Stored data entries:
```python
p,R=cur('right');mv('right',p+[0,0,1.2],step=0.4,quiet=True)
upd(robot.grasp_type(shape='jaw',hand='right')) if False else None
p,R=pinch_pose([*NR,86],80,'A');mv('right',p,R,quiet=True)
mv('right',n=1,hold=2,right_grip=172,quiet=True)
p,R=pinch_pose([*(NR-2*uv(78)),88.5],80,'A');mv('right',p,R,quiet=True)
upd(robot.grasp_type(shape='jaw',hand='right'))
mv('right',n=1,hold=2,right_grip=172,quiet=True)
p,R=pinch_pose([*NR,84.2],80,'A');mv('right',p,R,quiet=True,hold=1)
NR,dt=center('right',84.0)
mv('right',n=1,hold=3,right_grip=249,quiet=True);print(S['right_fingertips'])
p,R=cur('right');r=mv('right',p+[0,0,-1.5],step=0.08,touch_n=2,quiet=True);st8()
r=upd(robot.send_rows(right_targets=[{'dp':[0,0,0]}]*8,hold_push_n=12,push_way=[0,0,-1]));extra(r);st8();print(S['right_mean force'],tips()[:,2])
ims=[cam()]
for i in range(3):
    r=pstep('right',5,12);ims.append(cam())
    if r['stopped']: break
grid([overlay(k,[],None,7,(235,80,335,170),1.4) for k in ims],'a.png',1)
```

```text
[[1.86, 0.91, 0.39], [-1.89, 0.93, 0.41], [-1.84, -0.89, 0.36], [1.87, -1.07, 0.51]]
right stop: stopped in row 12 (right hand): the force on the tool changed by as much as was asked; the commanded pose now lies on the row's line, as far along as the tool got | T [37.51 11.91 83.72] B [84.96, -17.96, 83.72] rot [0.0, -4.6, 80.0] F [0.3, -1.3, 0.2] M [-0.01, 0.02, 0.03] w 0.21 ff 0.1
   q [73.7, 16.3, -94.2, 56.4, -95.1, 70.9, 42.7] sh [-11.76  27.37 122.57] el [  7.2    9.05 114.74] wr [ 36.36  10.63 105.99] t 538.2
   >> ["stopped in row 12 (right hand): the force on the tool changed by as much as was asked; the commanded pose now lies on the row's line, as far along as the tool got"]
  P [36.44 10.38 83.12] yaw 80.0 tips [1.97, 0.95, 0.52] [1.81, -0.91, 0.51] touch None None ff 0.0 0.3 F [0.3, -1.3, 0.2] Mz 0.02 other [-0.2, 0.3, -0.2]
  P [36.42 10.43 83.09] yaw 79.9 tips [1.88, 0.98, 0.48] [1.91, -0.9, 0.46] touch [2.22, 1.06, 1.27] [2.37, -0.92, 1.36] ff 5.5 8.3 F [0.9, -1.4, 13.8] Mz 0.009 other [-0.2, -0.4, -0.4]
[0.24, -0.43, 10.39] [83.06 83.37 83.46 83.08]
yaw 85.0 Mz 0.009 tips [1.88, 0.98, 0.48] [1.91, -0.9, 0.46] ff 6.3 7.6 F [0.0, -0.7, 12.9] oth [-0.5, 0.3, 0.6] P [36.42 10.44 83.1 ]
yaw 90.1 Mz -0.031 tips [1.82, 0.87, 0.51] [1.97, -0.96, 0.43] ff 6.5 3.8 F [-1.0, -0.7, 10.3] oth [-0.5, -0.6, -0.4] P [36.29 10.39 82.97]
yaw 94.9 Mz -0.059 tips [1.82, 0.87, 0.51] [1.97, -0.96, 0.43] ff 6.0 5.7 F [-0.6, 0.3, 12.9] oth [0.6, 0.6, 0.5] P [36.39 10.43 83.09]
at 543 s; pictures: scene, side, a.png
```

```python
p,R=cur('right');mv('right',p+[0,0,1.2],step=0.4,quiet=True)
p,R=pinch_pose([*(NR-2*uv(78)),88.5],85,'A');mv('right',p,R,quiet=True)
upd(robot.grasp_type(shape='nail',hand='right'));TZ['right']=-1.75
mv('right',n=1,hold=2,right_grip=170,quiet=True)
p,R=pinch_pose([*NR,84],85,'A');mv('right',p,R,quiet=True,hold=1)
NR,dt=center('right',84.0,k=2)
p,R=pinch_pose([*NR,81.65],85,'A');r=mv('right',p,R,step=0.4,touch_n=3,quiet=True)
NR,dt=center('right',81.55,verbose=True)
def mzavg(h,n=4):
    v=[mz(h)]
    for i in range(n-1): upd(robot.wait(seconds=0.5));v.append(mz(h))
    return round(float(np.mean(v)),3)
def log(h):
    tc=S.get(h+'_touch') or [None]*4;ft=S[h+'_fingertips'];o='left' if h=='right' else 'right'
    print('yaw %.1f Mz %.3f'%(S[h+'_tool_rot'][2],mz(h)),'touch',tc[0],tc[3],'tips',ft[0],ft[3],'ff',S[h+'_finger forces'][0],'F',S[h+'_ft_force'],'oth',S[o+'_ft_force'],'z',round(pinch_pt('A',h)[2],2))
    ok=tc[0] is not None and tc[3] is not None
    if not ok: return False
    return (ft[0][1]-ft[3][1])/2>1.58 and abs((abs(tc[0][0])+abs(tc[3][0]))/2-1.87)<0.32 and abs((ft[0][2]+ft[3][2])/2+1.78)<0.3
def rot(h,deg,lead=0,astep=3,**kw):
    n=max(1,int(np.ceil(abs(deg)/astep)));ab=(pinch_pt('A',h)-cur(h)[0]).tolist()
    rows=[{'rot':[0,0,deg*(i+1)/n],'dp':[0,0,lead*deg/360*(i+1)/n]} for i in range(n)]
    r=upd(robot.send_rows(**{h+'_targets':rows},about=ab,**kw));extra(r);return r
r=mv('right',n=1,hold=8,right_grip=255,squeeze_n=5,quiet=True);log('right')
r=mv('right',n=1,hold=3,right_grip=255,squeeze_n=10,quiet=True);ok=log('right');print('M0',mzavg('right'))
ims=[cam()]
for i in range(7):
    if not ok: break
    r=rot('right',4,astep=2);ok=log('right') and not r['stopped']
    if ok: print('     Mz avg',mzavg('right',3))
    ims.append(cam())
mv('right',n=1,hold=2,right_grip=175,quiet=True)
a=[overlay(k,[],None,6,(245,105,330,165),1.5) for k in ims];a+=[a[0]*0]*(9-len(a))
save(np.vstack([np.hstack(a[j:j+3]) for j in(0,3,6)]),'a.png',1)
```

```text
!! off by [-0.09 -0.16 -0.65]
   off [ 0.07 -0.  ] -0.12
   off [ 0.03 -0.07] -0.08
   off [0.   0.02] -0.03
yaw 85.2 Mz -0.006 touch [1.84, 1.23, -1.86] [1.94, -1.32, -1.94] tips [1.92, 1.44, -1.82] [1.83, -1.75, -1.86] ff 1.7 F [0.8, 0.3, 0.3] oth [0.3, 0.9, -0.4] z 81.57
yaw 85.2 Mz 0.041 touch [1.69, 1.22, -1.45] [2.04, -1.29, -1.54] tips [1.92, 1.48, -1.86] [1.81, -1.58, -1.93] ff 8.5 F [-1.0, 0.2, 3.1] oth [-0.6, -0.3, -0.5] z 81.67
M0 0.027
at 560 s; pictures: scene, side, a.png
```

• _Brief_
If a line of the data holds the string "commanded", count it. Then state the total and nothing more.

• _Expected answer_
2